Linton getting axed from Canopy should have been the summer’s big weed news, though Trevor Fencott believed in his heart of hearts that Linton — weed’s King Kong on cocaine — was actually glad to be relieved of the burden. He had to have seen the reckoning coming. “The problem with promoters is eventually you have to deliver, and it almost always amounts to less than their vision,” says Fencott, who describes Bruce’s behaviour around his Canopy board as “death by cop,” daring them to take him out. “Eventually he was going out,” Fencott says. “This way, when a plan that has no chance of working didn’t work, he has someone to blame.”

Still, industry fluctuations around the termination of Bruce Linton were stifled because something that had much greater impact on the entire legalization experiment came just days later. In early July 2019, while Canadian cannabis companies struggled for legitimacy against supply shortages, a lack of retail locations, and the backdrop of the CAFE saga — like Linton’s firing, the concrete blocks in front of the stores were front-page news — another bombshell was exploding. This one began behind a plexiglass wall in Pelham, Ontario.

For months, Nick Lalonde had been complaining to superiors that he felt uncomfortable about the task he’d performed that winter: erecting plexiglass walls and hanging pictures in front of grow rooms at CannTrust that had not been licensed by Health Canada. Lalonde got into weed because he loved it. He smoked it, and he wanted to be part of the legal industry. He was a minimum-wage worker at a $470 million company (down from a billion) run by Peter Aceto, a former banking executive, and Eric Paul, CannTrust’s founder, a pharmacist turned entrepreneur with forty years of experience in health care.
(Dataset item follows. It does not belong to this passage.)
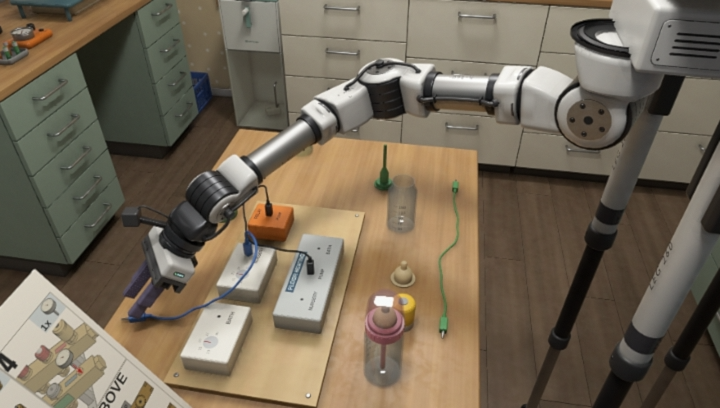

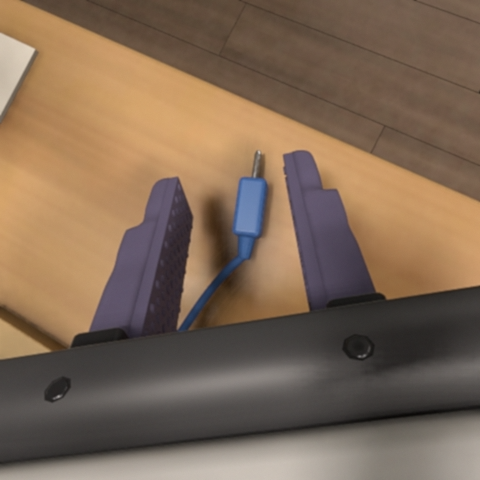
CannTrust listed on the Nasdaq exchange and counted Merrill Lynch, Citigroup, and Credit Suisse as partners. While Hexo partnered with Molson Coors to make infused drinks, CannTrust partnered with pharma giant Apotex to make medicine.

CannTrust, with its leadership pedigree, was considered by investors to be Canada’s best-run legal cannabis company. It was their differentiation. Hence their Nasdaq listing and American partners — a potential watershed moment for other Canadian cannabis companies looking to move away from independent Canadian investment banks to American companies like Merrill Lynch, companies that ran the world. There was more money, the industry hoped, flying into the sector behind the investments created by CannTrust. The industry moved as a block. When Linton netted Constellation Brands, Terry Booth met with Coca-Cola and Heineken, and Trevor Fencott secured Couche-Tard. Stigma would make it hard to break into the mainstream business world. Terry Booth says that even after Nelson Peltz signed on to the board at Aurora, Peltz saw the industry as askew.